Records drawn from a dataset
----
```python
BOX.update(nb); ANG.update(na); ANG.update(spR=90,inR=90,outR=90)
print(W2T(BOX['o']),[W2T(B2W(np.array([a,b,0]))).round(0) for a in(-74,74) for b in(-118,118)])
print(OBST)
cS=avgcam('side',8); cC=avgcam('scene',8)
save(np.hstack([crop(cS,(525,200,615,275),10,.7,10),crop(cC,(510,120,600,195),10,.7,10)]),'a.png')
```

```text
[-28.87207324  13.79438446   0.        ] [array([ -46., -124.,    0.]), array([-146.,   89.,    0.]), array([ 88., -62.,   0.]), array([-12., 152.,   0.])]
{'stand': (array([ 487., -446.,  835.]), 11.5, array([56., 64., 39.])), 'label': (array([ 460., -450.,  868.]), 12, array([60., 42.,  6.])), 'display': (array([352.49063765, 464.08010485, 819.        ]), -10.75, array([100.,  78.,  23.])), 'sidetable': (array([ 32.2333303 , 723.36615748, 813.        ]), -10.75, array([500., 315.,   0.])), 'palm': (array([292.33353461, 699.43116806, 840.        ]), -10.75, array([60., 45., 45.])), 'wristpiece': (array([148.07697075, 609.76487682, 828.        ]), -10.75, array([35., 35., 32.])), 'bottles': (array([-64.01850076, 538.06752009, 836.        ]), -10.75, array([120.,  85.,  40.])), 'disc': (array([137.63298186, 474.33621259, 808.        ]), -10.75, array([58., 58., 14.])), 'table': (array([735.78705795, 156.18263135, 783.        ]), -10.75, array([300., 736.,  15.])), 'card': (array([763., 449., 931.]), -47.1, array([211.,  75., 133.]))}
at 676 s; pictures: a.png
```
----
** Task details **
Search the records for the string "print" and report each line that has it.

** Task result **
print(W2T(BOX['o']),[W2T(B2W(np.array([a,b,0]))).round(0) for a in(-74,74) for b in(-118,118)])
print(OBST)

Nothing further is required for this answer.